Realizing the high thermoelectric performance of highly preferentially oriented SnSe based nanorods via band alignment

Abstract

Polycrystalline SnSe is considered as a highly promising candidate for thermoelectric applications due to its facile processing, machinability and scale-up applications. Here, we report an extraordinary peak ZT of 2.4 as well as a high average ZT of 0.9 for Ge and S codoped SnSe nanorods synthesized by a facile hydrothermal route. The highly preferentially oriented SnSe nanorods along [100] play a dominant role in scattering heat carrying phonons, resulting in ultralow lattice thermal conductivity (0.15 W m⁻¹ K⁻¹ at 873 K).
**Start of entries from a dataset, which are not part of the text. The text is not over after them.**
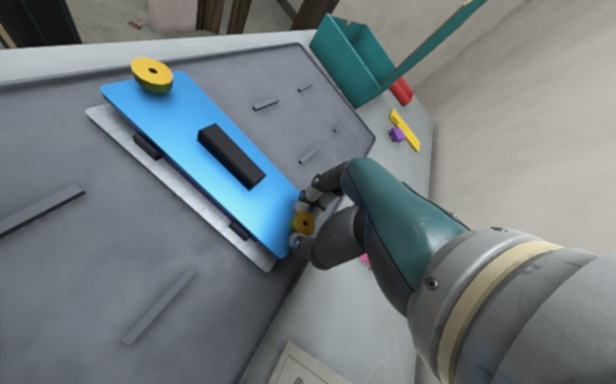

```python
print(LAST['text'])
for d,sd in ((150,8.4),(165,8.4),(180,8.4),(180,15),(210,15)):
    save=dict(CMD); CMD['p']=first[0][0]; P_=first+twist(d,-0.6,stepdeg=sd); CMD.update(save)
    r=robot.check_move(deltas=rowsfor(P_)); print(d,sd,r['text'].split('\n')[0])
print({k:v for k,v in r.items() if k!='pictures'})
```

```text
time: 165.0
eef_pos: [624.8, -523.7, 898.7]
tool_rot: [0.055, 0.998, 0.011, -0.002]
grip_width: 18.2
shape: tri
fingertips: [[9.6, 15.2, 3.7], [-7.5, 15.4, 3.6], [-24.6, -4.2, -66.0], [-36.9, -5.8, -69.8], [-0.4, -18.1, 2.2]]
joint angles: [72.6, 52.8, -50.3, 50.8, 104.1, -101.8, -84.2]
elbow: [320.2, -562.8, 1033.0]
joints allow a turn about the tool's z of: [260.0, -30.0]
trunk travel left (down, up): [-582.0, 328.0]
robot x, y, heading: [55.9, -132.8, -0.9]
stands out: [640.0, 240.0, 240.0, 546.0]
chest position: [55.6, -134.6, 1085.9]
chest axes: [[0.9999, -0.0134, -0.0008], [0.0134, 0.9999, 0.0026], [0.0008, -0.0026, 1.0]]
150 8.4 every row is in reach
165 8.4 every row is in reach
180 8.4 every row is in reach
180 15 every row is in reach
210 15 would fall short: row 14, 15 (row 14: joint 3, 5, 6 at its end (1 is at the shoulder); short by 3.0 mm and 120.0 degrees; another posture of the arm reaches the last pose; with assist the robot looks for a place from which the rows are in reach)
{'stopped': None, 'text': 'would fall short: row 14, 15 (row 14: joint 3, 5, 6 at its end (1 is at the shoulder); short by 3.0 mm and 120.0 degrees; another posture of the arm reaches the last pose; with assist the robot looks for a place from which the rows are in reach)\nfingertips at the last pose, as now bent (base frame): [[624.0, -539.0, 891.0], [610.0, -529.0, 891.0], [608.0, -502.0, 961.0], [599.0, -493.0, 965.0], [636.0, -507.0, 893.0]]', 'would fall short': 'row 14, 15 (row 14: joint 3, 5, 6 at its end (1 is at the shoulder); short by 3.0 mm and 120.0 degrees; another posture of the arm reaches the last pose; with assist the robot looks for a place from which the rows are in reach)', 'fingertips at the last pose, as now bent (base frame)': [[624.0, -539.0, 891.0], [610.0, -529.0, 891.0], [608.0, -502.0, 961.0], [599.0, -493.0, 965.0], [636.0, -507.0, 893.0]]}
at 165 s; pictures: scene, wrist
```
The band alignment in the electronic structure of SnSe is promoted by Ge doping, contributing to a giant Seebeck coefficient and a largely enhanced power factor of 5.84 μW cm⁻¹ K⁻² at 873 K. An extraordinarily high peak ZT and a high average ZT are achieved within a wide temperature range for polycrystalline SnSe without involving toxic elements. Moreover, the reported material exhibits outstanding hardness and compressive strength induced by grain refinement. The high thermoelectric performance and mechanical properties of polycrystalline SnSe open realistic pathways for its widespread application in waste heat recovery and power generation.